Unafraid and determined

Brenda Gardiner's courage to come back is inspirational

The gala evening was glorious for Brenda Gardiner and her five fellow Courage to Come Back award winners. Brenda joked it was nice the RCMP dressed to complement her fabulous red dress.

For years, Brenda Gardiner chose to consider her past, just that, in the past. However, it was a difficult past to forget. Before the age of five, Brenda witnessed the death of her mother, at the hands of her drunken father.

She was the oldest of five children, all of which were placed in foster homes after her mother’s death.

“I was raised by a wonderful foster family,” Brenda said of the home where she and one of her brothers grew up.

It was from her foster dad, who she fondly recalls as “Dad”, she learned with determination she could overcome any obstacle and that’s how she’s lived her life.

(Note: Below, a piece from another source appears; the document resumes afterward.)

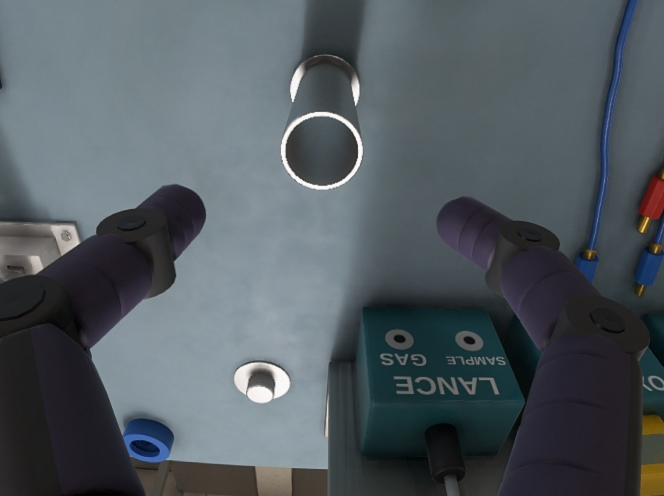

Brenda was one of six 2014 Coast Mental Health Courage to Come Back Award winners, but admitted when her nominator RCMP Cpl Jenny Collins asked if she’d let her name stand, she was not completely comfortable.

“My first thought was I don’t want anyone to feel sorry for me,” she said.

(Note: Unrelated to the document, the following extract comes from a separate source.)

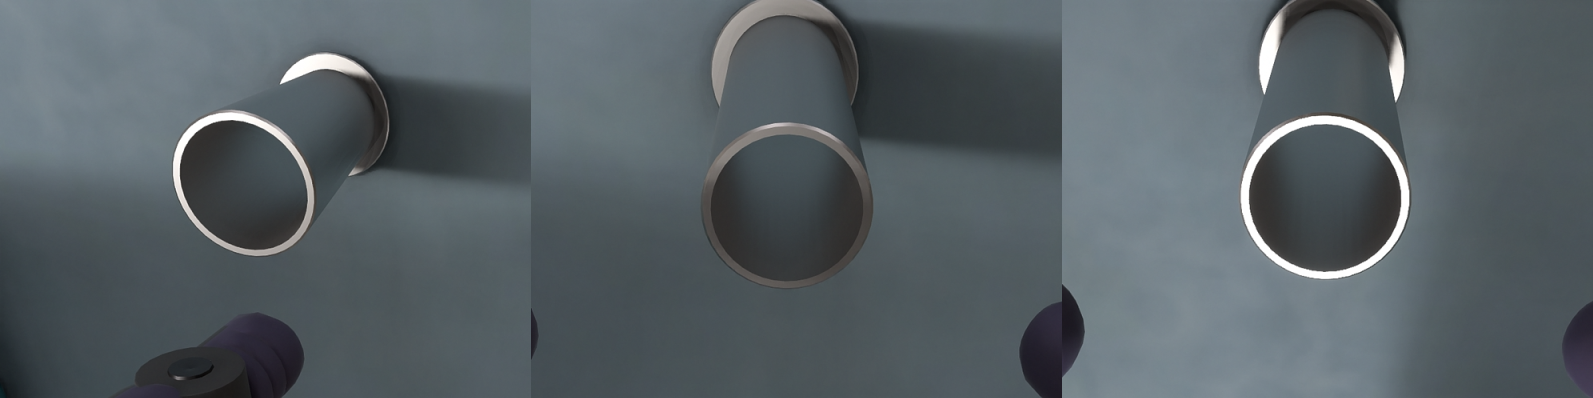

However, with Jenny’s assurance of her imminent worthiness of this award, Brenda agreed.

“Once I realized that Jenny and others consider me and my story inspirational, I knew if it could help even one person to escape abuse it was worth telling my story.”

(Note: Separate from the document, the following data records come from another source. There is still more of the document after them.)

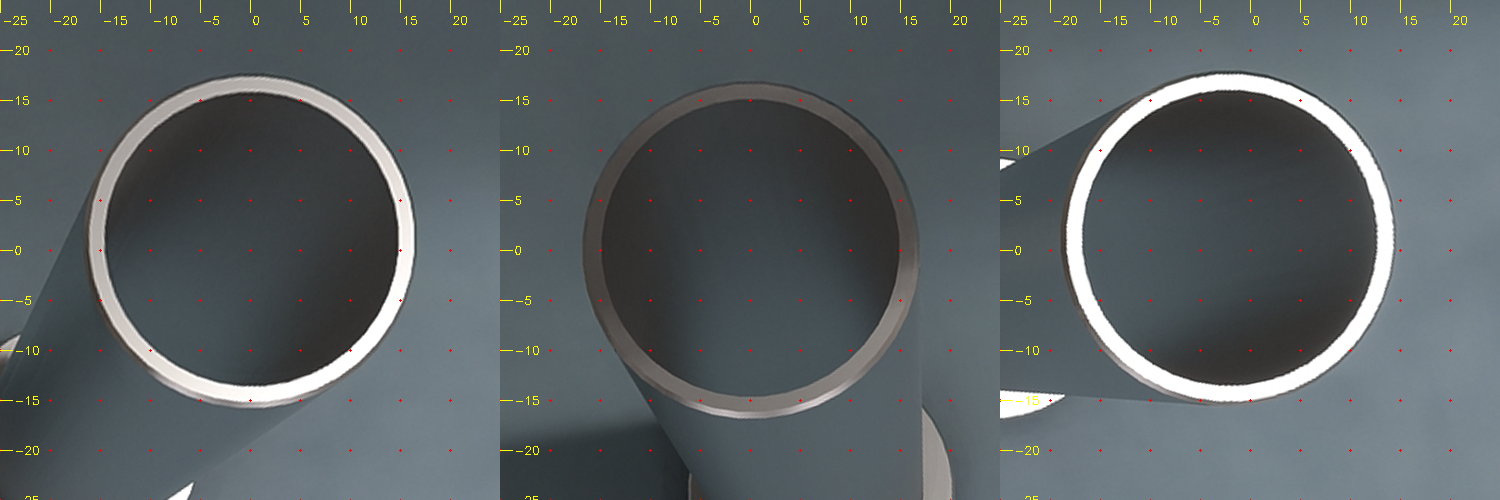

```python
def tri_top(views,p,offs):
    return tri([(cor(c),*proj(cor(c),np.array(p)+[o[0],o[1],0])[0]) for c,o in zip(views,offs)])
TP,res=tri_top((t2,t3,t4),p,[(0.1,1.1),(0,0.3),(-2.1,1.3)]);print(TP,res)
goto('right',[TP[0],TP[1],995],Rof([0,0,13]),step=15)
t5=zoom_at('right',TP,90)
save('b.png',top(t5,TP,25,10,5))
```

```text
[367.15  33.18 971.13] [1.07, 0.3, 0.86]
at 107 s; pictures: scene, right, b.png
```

Brenda’s exposure to family violence and abuse was not limited to her immediate family. After graduating high school, she moved to Saskatchewan and at 19 married a young farmer and raised her four children and a nephew she adopted, all the while learning the skills needed to help her husband wrestle a living on a marginal farm.

Like her father, Brenda’s husband was an abusive alcoholic and although she now values many of the skills and lessons she learned in the 20 years she spent with him, she knew she had to leave and break the cycle of abuse in her life.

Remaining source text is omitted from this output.